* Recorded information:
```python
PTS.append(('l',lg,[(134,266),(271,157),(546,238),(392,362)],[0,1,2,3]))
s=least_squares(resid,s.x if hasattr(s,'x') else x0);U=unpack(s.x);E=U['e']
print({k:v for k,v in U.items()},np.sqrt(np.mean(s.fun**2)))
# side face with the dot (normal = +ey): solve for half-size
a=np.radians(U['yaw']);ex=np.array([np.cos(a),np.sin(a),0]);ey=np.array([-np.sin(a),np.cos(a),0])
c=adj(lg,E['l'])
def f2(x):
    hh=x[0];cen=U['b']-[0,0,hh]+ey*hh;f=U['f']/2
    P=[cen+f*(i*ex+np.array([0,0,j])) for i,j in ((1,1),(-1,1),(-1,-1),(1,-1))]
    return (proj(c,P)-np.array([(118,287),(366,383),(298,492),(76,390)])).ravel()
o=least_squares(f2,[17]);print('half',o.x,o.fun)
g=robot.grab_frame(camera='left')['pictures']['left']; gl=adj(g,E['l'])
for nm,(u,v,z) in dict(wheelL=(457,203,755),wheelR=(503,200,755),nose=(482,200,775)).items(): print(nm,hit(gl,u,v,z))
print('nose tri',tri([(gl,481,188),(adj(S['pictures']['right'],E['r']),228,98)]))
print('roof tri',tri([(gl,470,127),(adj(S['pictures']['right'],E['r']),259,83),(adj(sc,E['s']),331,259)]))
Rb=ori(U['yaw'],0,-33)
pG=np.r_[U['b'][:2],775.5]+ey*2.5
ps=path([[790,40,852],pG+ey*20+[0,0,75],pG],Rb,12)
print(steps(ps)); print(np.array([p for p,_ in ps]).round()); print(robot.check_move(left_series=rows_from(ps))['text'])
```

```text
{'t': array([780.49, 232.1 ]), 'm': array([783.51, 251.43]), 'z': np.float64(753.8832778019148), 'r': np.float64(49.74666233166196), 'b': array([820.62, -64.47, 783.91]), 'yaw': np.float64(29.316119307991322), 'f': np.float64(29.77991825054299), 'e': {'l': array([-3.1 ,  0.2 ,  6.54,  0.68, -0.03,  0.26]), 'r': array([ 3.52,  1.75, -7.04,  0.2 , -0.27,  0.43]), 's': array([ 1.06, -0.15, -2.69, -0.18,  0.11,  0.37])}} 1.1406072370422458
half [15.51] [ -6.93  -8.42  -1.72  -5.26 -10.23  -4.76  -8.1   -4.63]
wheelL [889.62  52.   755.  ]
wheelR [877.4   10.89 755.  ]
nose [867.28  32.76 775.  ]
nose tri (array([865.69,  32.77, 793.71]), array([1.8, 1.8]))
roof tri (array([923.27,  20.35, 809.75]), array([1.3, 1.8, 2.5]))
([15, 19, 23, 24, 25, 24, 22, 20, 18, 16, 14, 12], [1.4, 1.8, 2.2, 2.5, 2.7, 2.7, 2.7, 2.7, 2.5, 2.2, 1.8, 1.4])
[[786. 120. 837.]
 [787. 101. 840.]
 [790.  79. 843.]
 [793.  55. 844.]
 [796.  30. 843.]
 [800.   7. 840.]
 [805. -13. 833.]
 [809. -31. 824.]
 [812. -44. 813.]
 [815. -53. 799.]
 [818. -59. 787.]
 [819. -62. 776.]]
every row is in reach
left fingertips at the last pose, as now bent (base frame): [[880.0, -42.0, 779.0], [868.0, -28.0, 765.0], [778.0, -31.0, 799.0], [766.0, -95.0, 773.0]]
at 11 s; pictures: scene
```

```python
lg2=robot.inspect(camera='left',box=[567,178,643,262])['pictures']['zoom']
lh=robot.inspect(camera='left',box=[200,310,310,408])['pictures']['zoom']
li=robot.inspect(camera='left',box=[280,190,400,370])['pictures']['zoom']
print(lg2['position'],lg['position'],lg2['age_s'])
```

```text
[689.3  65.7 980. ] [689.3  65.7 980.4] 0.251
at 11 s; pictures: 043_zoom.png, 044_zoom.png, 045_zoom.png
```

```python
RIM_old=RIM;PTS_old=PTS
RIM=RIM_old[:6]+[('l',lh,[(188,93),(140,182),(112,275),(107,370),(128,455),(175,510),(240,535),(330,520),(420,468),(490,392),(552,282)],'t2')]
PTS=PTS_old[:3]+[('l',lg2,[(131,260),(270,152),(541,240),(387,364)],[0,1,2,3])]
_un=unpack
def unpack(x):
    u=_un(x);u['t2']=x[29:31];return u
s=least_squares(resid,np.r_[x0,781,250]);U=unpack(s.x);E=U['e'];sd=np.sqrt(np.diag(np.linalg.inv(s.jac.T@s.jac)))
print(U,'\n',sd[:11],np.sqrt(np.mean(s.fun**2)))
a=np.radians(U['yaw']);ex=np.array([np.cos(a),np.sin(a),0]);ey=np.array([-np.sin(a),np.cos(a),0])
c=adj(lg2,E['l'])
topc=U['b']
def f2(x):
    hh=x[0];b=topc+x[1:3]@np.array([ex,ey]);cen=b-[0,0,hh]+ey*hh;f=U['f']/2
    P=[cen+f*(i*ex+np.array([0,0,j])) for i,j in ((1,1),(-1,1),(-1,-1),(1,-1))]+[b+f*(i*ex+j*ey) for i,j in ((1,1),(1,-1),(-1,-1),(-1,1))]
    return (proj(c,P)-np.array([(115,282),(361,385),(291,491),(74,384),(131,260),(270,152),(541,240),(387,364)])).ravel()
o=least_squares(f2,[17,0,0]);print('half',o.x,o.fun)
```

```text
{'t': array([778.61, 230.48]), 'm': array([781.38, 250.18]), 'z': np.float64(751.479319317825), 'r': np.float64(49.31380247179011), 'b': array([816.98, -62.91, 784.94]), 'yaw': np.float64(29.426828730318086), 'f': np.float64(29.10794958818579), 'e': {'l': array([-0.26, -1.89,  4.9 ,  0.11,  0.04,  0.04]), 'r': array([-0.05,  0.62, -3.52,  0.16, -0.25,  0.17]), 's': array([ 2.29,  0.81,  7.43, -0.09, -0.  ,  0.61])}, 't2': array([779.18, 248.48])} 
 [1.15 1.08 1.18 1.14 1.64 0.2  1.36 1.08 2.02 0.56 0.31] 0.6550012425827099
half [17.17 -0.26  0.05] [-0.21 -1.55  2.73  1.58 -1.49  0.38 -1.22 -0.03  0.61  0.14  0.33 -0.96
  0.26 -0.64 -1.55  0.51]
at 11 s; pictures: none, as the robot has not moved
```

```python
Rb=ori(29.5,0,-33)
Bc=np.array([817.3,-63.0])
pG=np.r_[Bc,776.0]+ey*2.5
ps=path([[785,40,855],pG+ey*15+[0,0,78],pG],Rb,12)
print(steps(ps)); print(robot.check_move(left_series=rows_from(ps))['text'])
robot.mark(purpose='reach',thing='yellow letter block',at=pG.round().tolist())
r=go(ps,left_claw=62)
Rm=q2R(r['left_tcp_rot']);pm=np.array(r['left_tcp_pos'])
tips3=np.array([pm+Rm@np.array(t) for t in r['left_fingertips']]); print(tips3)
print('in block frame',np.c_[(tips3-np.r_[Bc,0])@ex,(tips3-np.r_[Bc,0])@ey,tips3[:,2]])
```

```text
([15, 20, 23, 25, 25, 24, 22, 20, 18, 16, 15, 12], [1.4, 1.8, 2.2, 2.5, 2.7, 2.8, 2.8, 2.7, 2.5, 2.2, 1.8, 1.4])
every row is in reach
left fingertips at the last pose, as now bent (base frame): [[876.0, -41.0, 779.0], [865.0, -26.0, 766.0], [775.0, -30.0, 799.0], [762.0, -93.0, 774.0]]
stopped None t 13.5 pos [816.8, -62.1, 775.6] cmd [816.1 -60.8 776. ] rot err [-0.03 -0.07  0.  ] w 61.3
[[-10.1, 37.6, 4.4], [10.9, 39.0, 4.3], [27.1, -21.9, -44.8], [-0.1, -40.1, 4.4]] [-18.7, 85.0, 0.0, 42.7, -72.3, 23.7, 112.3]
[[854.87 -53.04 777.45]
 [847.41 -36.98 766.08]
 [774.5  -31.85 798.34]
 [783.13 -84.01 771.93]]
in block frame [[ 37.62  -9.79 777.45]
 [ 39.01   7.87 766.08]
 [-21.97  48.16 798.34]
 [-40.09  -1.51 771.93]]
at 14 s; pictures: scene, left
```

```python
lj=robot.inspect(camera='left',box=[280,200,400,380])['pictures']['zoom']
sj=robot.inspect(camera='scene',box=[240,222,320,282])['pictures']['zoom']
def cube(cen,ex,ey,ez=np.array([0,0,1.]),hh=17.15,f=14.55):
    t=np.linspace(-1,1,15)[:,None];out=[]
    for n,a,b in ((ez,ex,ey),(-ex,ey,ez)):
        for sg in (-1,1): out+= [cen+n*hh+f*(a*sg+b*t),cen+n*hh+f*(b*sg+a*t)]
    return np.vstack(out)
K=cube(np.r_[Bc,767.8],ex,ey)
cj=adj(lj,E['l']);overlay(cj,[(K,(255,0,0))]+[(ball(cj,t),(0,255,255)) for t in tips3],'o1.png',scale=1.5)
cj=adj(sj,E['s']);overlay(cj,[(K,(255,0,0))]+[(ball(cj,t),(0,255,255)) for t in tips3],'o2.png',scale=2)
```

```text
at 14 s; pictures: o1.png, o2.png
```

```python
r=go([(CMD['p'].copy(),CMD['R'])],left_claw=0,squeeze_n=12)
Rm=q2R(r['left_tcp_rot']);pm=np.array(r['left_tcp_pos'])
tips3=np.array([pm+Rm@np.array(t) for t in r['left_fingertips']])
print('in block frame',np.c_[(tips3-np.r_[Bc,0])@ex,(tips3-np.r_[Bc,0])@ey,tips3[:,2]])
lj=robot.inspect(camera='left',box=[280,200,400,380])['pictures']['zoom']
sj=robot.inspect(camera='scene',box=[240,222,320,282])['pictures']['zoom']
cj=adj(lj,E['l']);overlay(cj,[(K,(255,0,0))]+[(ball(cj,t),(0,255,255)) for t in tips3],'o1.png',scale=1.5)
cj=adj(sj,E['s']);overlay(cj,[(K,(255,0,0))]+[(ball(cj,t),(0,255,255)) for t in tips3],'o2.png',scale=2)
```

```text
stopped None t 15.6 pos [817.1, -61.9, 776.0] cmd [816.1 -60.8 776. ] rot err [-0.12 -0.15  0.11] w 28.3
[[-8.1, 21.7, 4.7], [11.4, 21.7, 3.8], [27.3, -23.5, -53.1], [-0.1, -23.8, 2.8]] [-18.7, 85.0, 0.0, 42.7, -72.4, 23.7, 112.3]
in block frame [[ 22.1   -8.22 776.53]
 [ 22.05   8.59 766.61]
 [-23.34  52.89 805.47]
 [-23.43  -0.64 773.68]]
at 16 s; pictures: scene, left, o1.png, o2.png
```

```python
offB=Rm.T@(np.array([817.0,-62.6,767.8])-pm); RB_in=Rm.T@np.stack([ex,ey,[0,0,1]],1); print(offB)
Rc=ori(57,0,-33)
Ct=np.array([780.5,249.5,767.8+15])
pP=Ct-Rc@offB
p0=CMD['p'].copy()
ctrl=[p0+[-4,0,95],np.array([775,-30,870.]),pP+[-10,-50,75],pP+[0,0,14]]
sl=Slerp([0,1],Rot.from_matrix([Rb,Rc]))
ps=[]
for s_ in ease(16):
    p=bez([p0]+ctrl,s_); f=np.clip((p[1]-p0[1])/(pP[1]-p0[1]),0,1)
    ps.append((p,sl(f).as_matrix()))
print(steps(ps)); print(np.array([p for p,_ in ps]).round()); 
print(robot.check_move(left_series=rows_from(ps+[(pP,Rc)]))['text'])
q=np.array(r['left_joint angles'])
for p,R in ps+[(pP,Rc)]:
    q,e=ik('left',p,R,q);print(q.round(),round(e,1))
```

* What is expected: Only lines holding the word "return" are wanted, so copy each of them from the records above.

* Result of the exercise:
    return (proj(c,P)-np.array([(118,287),(366,383),(298,492),(76,390)])).ravel()
    u=_un(x);u['t2']=x[29:31];return u
    return (proj(c,P)-np.array([(115,282),(361,385),(291,491),(74,384),(131,260),(270,152),(541,240),(387,364)])).ravel()
    return np.vstack(out)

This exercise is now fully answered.